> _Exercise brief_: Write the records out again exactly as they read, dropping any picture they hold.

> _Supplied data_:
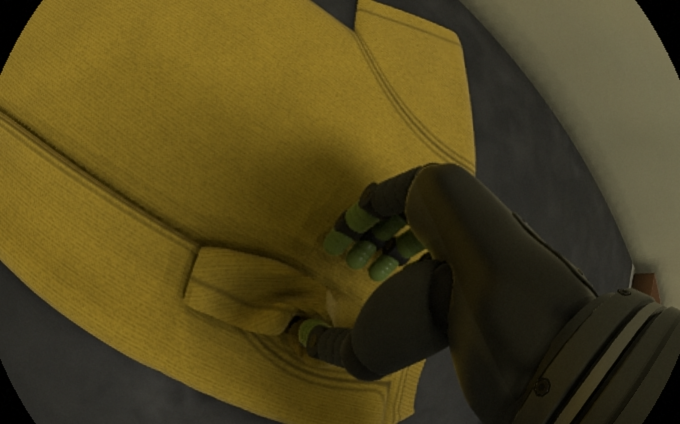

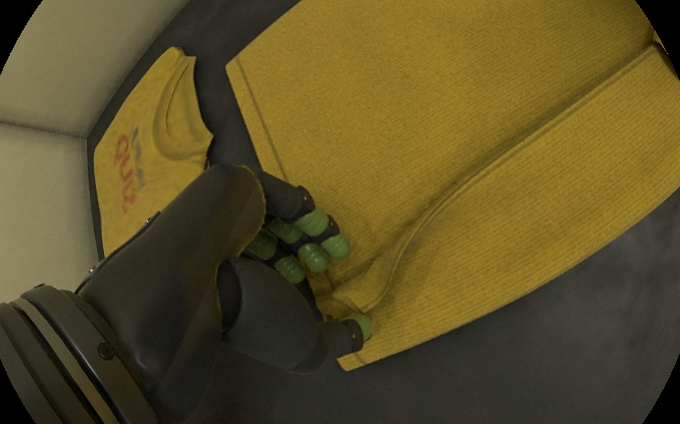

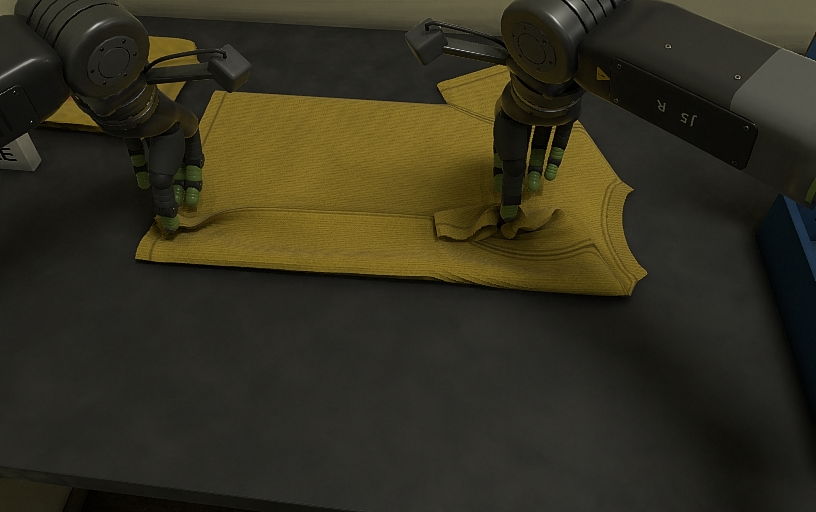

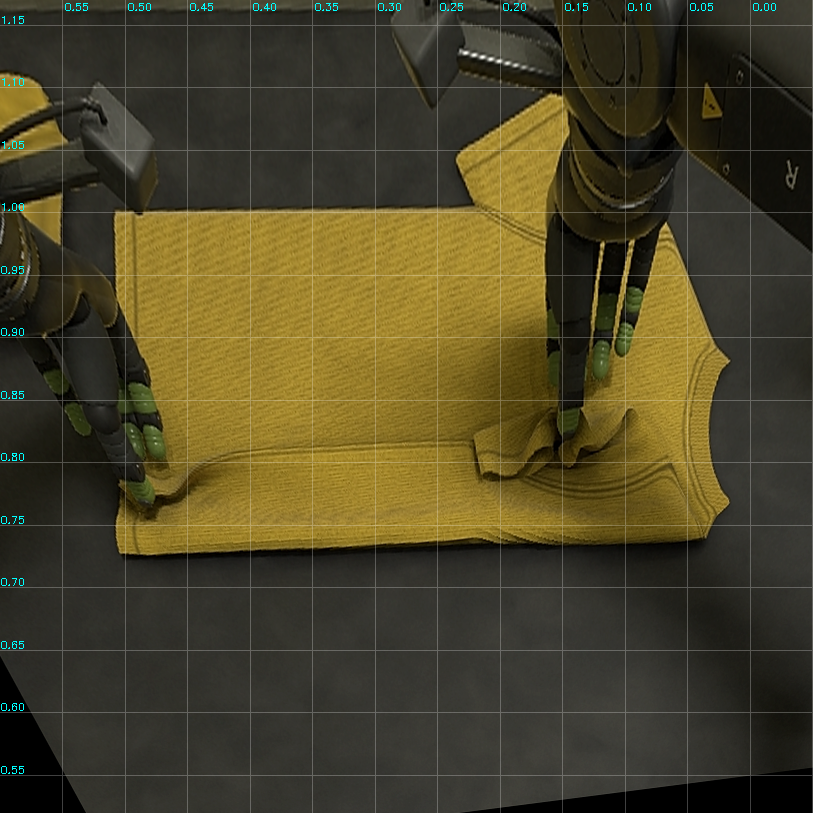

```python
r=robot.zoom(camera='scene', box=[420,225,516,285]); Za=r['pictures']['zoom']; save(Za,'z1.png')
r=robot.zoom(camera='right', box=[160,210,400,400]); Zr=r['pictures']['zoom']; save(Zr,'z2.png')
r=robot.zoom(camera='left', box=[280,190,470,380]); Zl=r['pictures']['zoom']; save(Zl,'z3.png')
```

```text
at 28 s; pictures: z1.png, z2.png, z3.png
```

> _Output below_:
```python
r=robot.zoom(camera='scene', box=[420,225,516,285]); Za=r['pictures']['zoom']; save(Za,'z1.png')
r=robot.zoom(camera='right', box=[160,210,400,400]); Zr=r['pictures']['zoom']; save(Zr,'z2.png')
r=robot.zoom(camera='left', box=[280,190,470,380]); Zl=r['pictures']['zoom']; save(Zl,'z3.png')
```

```text
at 28 s; pictures: z1.png, z2.png, z3.png
```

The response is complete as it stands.